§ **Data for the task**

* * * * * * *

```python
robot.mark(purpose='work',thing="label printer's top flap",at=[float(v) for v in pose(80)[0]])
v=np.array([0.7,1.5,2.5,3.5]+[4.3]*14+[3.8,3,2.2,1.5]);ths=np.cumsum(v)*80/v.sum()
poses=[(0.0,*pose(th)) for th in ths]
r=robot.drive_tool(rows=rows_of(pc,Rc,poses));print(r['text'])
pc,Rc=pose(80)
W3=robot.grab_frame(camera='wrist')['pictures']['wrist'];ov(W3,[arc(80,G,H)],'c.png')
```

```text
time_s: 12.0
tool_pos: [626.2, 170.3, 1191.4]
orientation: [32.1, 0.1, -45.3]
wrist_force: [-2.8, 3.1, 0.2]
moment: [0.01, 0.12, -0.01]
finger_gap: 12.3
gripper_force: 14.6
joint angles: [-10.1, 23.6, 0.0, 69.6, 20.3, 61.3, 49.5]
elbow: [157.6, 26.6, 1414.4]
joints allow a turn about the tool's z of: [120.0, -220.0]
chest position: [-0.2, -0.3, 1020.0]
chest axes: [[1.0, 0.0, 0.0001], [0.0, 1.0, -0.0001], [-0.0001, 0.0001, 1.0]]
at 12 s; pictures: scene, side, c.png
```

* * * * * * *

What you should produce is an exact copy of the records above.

```python
robot.mark(purpose='work',thing="label printer's top flap",at=[float(v) for v in pose(80)[0]])
v=np.array([0.7,1.5,2.5,3.5]+[4.3]*14+[3.8,3,2.2,1.5]);ths=np.cumsum(v)*80/v.sum()
poses=[(0.0,*pose(th)) for th in ths]
r=robot.drive_tool(rows=rows_of(pc,Rc,poses));print(r['text'])
pc,Rc=pose(80)
W3=robot.grab_frame(camera='wrist')['pictures']['wrist'];ov(W3,[arc(80,G,H)],'c.png')
```

```text
time_s: 12.0
tool_pos: [626.2, 170.3, 1191.4]
orientation: [32.1, 0.1, -45.3]
wrist_force: [-2.8, 3.1, 0.2]
moment: [0.01, 0.12, -0.01]
finger_gap: 12.3
gripper_force: 14.6
joint angles: [-10.1, 23.6, 0.0, 69.6, 20.3, 61.3, 49.5]
elbow: [157.6, 26.6, 1414.4]
joints allow a turn about the tool's z of: [120.0, -220.0]
chest position: [-0.2, -0.3, 1020.0]
chest axes: [[1.0, 0.0, 0.0001], [0.0, 1.0, -0.0001], [-0.0001, 0.0001, 1.0]]
at 12 s; pictures: scene, side, c.png
```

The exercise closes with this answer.